Thierry Etchegoyhen, David Ponce, Harritxu Gete, Victor Ruiz


Abstract
Adaptive Machine Translation purports to dynamically include user feedback to improve translation quality. In a post-editing scenario, user corrections of machine translation output are thus continuously incorporated into translation models, reducing or eliminating repetitive error editing and increasing the usefulness of automated translation. In neural machine translation, this goal may be achieved via online learning approaches, where network parameters are updated based on each new sample. This type of adaptation typically requires higher learning rates, which can affect the quality of the models over time. Alternatively, less aggressive online learning setups may preserve model stability, at the cost of reduced adaptation to user-generated corrections. In this work, we evaluate different online learning configurations over time, measuring their impact on user-generated samples, as well as separate in-domain and out-of-domain datasets.

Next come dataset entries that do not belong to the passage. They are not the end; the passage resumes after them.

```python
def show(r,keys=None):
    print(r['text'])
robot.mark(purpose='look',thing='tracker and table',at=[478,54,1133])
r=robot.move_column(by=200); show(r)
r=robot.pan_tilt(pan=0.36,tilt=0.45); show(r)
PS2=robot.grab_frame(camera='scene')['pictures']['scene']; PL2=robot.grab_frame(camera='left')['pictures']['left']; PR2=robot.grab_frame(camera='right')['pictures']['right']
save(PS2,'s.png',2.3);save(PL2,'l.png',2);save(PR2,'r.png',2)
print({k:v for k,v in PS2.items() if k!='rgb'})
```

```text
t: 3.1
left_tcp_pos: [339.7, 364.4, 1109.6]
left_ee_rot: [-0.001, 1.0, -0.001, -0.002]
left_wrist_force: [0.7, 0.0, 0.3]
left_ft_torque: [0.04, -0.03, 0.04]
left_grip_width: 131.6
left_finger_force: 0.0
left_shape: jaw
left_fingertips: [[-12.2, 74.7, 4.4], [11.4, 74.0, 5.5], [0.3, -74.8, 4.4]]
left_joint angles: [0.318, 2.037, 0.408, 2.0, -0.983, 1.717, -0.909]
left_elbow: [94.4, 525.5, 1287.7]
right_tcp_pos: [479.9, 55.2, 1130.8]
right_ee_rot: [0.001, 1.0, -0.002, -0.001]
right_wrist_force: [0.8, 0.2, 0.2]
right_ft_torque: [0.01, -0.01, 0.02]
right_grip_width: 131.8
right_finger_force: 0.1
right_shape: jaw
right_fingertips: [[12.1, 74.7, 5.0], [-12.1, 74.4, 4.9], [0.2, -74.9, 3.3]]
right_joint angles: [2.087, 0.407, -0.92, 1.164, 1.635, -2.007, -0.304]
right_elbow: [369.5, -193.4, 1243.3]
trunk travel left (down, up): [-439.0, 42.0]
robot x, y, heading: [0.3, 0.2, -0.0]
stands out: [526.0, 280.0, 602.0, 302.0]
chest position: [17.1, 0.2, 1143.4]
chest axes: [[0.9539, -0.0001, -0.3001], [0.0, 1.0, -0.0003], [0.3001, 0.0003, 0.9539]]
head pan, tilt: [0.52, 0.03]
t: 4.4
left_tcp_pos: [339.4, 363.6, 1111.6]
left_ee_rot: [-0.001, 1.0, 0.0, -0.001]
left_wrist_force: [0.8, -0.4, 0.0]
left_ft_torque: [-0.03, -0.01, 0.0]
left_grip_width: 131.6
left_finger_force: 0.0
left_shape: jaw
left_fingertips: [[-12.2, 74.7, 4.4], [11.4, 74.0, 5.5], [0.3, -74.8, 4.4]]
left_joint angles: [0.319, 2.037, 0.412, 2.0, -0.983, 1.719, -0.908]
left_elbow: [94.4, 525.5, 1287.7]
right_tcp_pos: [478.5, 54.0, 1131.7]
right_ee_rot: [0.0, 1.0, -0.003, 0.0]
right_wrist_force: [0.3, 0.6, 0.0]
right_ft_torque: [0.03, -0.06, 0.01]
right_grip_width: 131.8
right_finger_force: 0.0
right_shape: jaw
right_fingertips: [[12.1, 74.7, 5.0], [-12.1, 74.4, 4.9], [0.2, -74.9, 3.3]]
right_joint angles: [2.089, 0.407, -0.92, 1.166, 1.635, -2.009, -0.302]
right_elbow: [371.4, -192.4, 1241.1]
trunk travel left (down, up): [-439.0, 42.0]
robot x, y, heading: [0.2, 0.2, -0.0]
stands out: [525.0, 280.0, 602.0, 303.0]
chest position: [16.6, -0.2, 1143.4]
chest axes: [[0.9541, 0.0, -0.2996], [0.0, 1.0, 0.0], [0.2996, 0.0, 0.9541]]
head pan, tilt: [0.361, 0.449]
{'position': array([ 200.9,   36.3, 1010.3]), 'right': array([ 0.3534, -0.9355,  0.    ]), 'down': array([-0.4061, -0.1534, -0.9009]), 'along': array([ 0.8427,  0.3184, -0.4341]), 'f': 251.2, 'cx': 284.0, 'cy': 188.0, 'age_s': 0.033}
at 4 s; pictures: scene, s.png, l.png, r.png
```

Results in two different domains indicate that mixed approaches combining online learning with periodic batch fine-tuning might be needed to balance the benefits of online learning with model stability.
Anthology ID:
2021.ranlp-1.47
Volume:
Proceedings of the International Conference on Recent Advances in Natural Language Processing (RANLP 2021)
Month:
September
Year:
2021
Address:
Held Online
Editors:
Ruslan Mitkov, Galia Angelova
Venue:
RANLP
SIG:
Publisher:
INCOMA Ltd.
Note:
Pages:
411–420
Language:
URL:
https://aclanthology.org/2021.ranlp-1.47
DOI:
Bibkey:
Cite (ACL):
Thierry Etchegoyhen, David Ponce, Harritxu Gete, and Victor Ruiz. 2021. Online Learning over Time in Adaptive Neural Machine Translation. In Proceedings of the International Conference on Recent Advances in Natural Language Processing (RANLP 2021), pages 411–420, Held Online. INCOMA Ltd..
Cite (Informal):
Online Learning over Time in Adaptive Neural Machine Translation (Etchegoyhen et al., RANLP 2021)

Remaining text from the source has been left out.